McDonalds, Yahoo! and Verizon Sell-Off Into Earnings
Earnings season often draws more light than heat, as traders try to determine whether earnings, revenue and forecast data will be a catalyst for buying or selling, encouraging an existing trend or signaling reversal.
Heading into trading on Tuesday, here are stocks from a trio of companies whose announcements will put this conventional wisdom to the test.
Shares of McDonalds (NYSE: MCD) traded to new, 52-week highs on Friday and traders are, predictably, taking profits and locking in gains as the week begins. Whether or not this profit-taking will continue through the company’s scheduled earnings and revenues announcement on Tuesday remains to be seen. But MCD is on pace to open closer to short-term lows than short-term highs when trading begins on Tuesday.
Note that McDonalds has not had a significant pullback since mid-November when the stock traded lower for four out of six days to reach new, 10-day lows for the second time in less than a week. Shares of MCD rallied immediately afterward, closing higher by nearly 4% in four days.
Closing lower for a second day ahead of its first earnings announcement in the post-Jerry Yang era, are shares of Yahoo! (NASDAQ: YHOO). YHOO pulled back by well over 1% in Monday’s trading, as the stock continues to trade in the same wide range that has defined Yahoo!’s price movement since late October.

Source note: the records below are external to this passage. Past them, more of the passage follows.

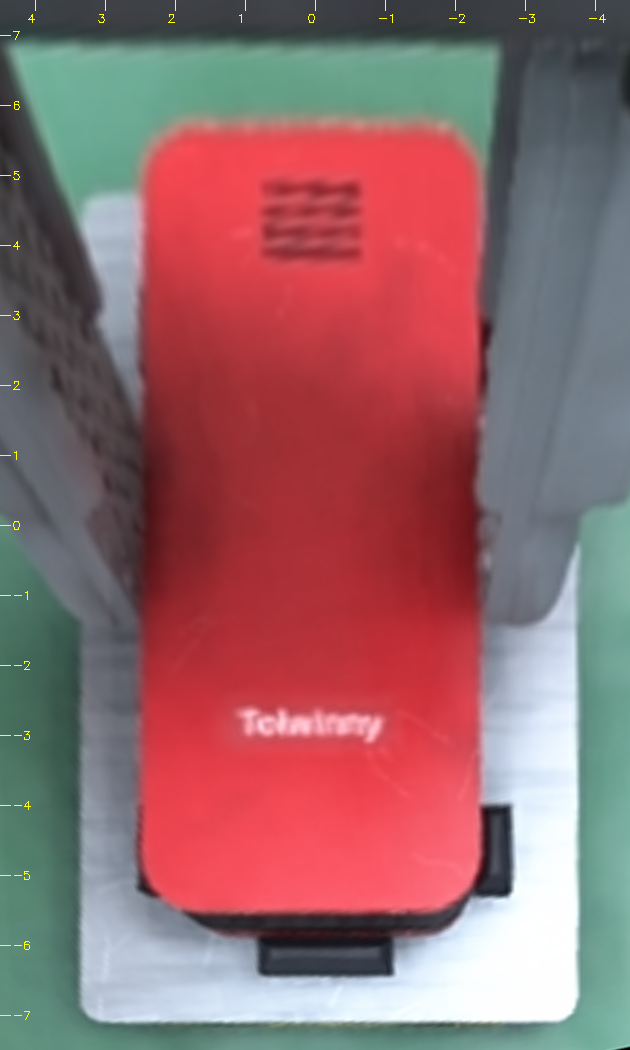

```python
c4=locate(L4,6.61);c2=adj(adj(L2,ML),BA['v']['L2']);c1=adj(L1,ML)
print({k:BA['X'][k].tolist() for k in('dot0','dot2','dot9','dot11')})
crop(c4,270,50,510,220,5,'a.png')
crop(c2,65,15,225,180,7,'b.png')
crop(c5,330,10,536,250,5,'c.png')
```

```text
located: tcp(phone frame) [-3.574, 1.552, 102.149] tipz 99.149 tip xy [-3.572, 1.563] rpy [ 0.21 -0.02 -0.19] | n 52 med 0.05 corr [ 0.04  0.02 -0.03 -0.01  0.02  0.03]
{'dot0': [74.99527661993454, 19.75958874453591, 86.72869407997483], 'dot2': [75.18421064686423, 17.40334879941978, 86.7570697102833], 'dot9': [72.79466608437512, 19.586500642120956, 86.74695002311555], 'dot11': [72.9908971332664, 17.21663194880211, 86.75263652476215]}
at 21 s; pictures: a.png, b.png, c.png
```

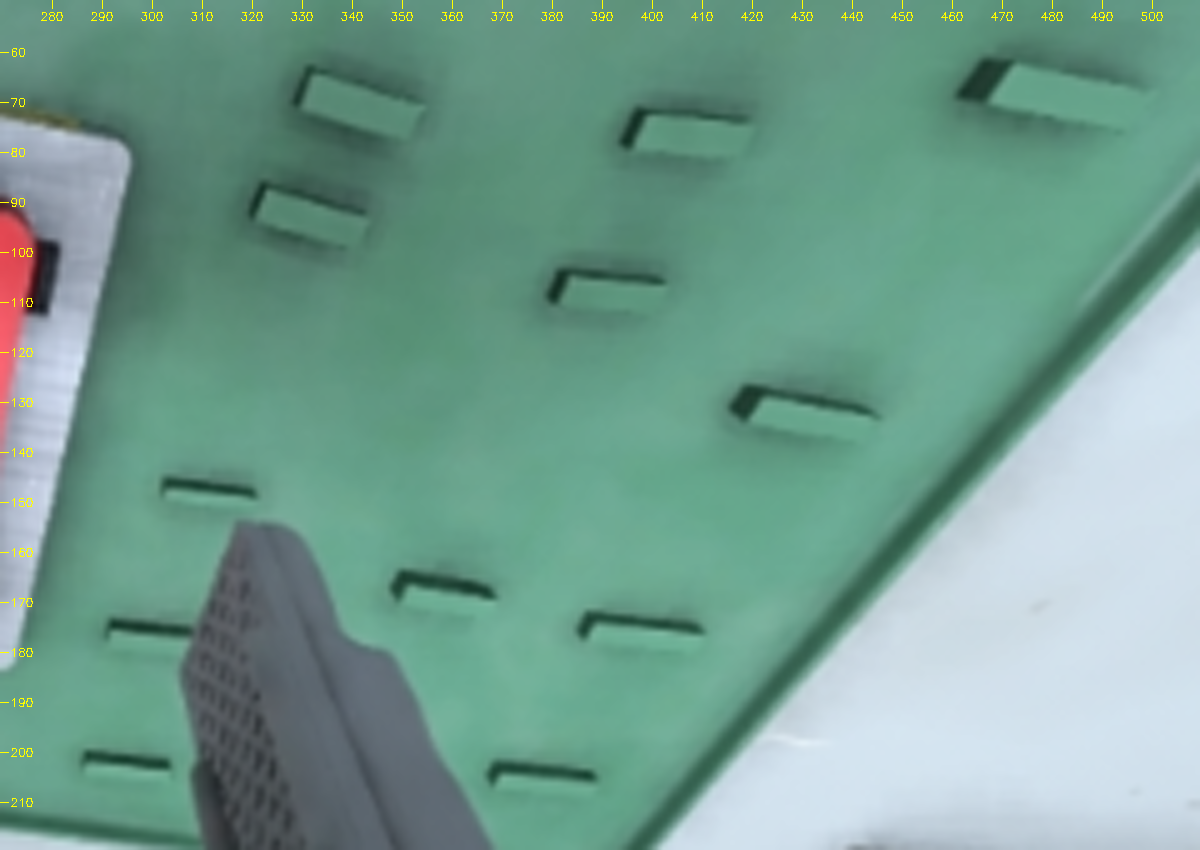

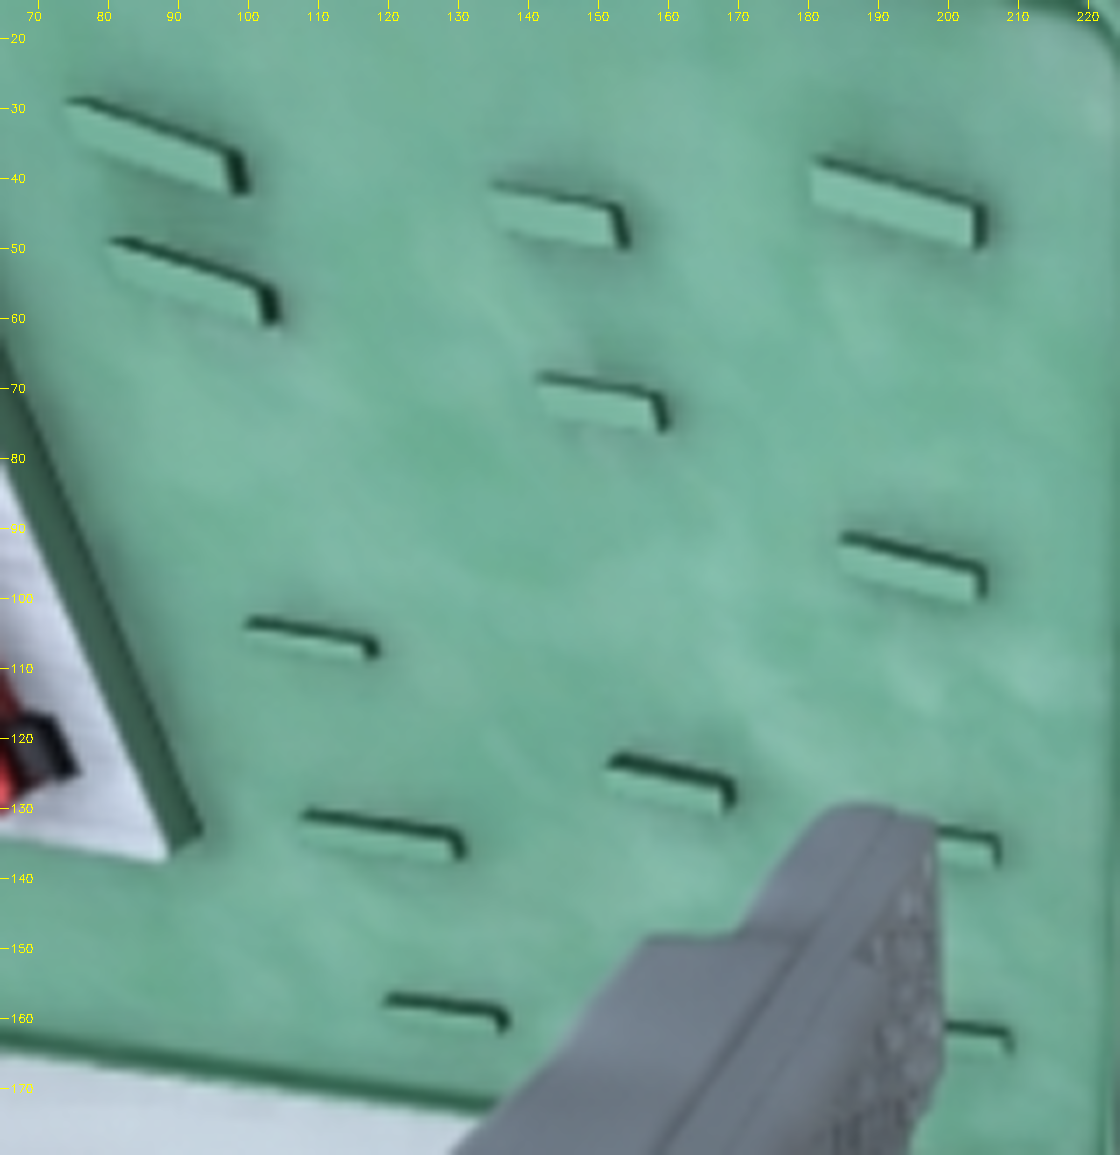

After treading water for the past three days, the latest dam broke in the market for Verizon Communications (NYSE: VZ) shares. The stock dropped by more than 1% to close at new, short-term lows above the 200-day moving average. The sharp sell-off has put Verizon in technically oversold territory and contributed to the stock’s one-point ratings upgrade and a positive, short-term edge of more than half a percent.
Shares of Verizon had rallied to their highest level in more than a year at the end of 2011. The stock then sold off for four days in a row, finishing in oversold territory for three out of those four sessions. The result was a wave of buying that sent shares higher for the next six consecutive trading days.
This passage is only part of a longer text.